NovelToon NovelToon
My Future Husband

My Future Husband

Status: sedang berlangsung
Genre:Dosen / Nikahmuda / Tamat
Popularitas:9.7M
Nilai: 4.8
Nama Author: Gulla

Arkan Bagaskara seorang duda yang dijodohkan dengan seorang mahasiswanya yang hobi membuat masalah dikelasnya. Arkan merasa diumurnya yang cukup matang menjalin hubungan dengan Febriana Indriana adalah hal yang sulit, dia ingin hubungan yang serius bukan seperti anak remaja yang baru jatuh cinta.
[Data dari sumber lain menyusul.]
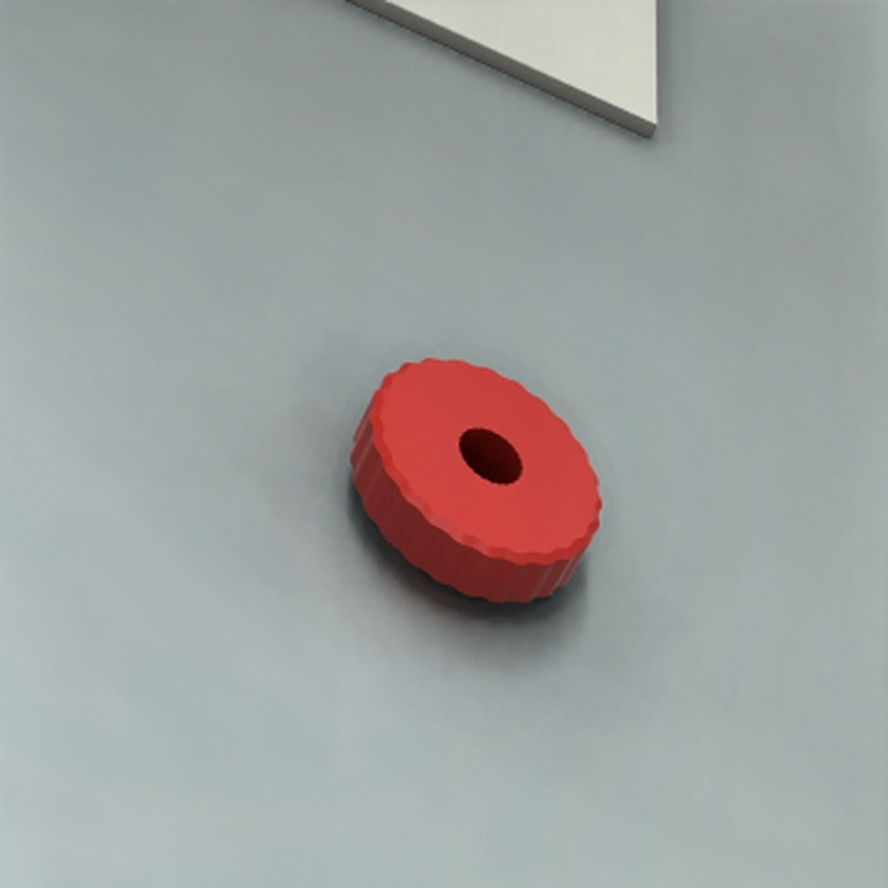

Apalagi sifat kekanak-kanakan dan memberontak yang Febri miliki membuat kepalanya sakit. Tapi mau bagaimana lagi keluarganya memiliki hutang budi dengan keluarga Febri dan mau tak mau Arkan harus menikahi Febri. Namun apakah semua berjalan Lancar disaat Febri jatuh Cinta dengan pria yang lebih muda darinya?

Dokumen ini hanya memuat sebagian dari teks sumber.